Ana's class. Brasil Brasil Cultural Center. I have to force myself into the crowded room, onto the uneven floors. Most of the women fall somewhere on the skin tone spectrum between caramel and ebony. I am prepared to flaunt my pretty pretty ButterflyPony dance moves, as perfected under the tutelage of Monica. But this teacher, this Ana, gives us no choreography. She works us like a drill sargeant, sending us in warm-up laps around the room. She leads us in floorwork and I think my heart will, no kidding, bruise the back of my ribs. My breath is ragged and sharp like broken glass in my windpipe. "You guys are just warming up. You're not dancing yet", she bellows in her lilting Brazilian-Portuguese accent, which seems to soften, slightly, the insult.
Then comes the dreaded circle. Circle time, where Ana invites us one at a time to enter the circle of dancers, try to keep up with her, then dance on our own. I realize I know absolutely nothing about how to samba. I've been doing the wrong dance all this time. I was in a parade? What an aberration I cast on the Brazilian culture by "dancing" in their parade! You want to see samba? Ana is doing samba, and she is a dynamo, a force of nature, a whirling hurricane and its calm eye all at the same time. She is more powerful, graceful and faster than any woman I've ever seen, arms flying overhead, feet blurred in speed, smiling broadly (a warm, genuine smile, not like Moe-nicka's) and making it look like anyone could do this. Like no one could ever do this. I dread the moment she comes to me, invites me in with her fluid arms and stacatto hip juts. I don't understand: I've done belly dancing and tap and ballet and jazz and Drill Team and cheerleading and swing and polka. I can mop the floor with 90% of the other dancers in the clubs. Why is none of this available to me in this moment? I'm stuck in this goddamn circle and everyone is wondering when the white girl will give up and go home.
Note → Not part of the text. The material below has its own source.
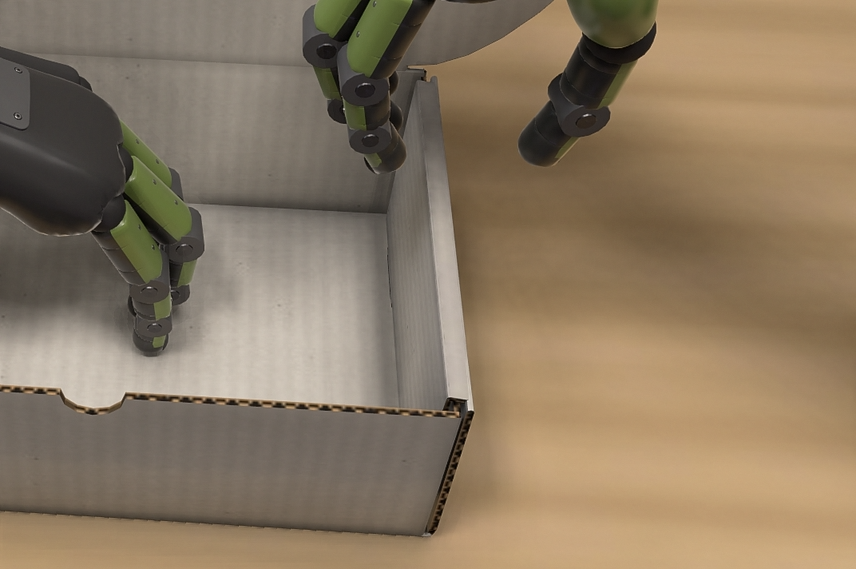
Why I don't give up and go home is a mystery. Maybe I am a glutton for punishment. Maybe a tiny dust mote of confidence existed in me that I could one day master this beast of a dance. Every week I look forward to class and then when I get there, every week I hate it. I hate how ungainly I feel. I know how to dance! I want to scream at all of them. I'm not your typical white girl! I swear! But then I get pulled into the circle and rigor mortis sets in; I stare at the floor and punish my body into whatever weak proximation of the dance I can muster, arms stiff like 2 X 4s, hips locked into place. Hideous.
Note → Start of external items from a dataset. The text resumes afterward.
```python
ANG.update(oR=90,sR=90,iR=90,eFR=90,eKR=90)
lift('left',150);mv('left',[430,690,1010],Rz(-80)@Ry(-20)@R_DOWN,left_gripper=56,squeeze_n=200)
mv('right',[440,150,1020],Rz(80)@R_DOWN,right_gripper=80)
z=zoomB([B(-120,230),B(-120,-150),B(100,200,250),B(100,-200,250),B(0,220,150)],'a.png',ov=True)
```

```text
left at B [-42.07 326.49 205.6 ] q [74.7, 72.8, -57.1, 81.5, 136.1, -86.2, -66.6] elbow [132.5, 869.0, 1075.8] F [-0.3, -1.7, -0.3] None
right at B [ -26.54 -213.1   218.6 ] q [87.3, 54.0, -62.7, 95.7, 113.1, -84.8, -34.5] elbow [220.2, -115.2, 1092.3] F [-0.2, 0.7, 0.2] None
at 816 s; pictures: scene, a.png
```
But after the circle torture concludes, Ana breaks it down for us. First she whips us into shape, screaming at us to samba samba SAMBA, faster, keep going, arms higher, don't stop. She stops the music, and we stand -- barely -- panting and holding our chests so our hearts don't burst out (at least I'm not the only tired one), and let her walk us through the steps, slowly, broken down at quarter speed. She sings "The Girl From Ipanema" to give us a beat, but instead of the words, she phonetically pronounces the drum beat "FA dee te da du DAH dah du deee du da de DASTA du dee du du". And I start to think maybe I can learn this. If I can do this slowly, maybe someday I'll get it.
Weeks of this. Little progress. I fight my self-hatred just enough to get in the door and stay. I fight back tears every week. I leave feeling broken and dejected, but physically spent in a way I've known too few times in my life. The emotional work is almost harder than the punishing physical effort. Exhaustion doesn't even cover it. Monica used to tell us that real samba dancers, if you watch them, only actually samba for a few seconds at a time: it is too brutally exhausting to do any more. Most of it is just beautiful filler. If they sambaed for an entire performance, they would drop dead. But Ana doesn't seem to prescribe to this. She makes us samba nonstop for song after song after song. I don't have any reason to believe I am capable of keeping up. But I keep trying.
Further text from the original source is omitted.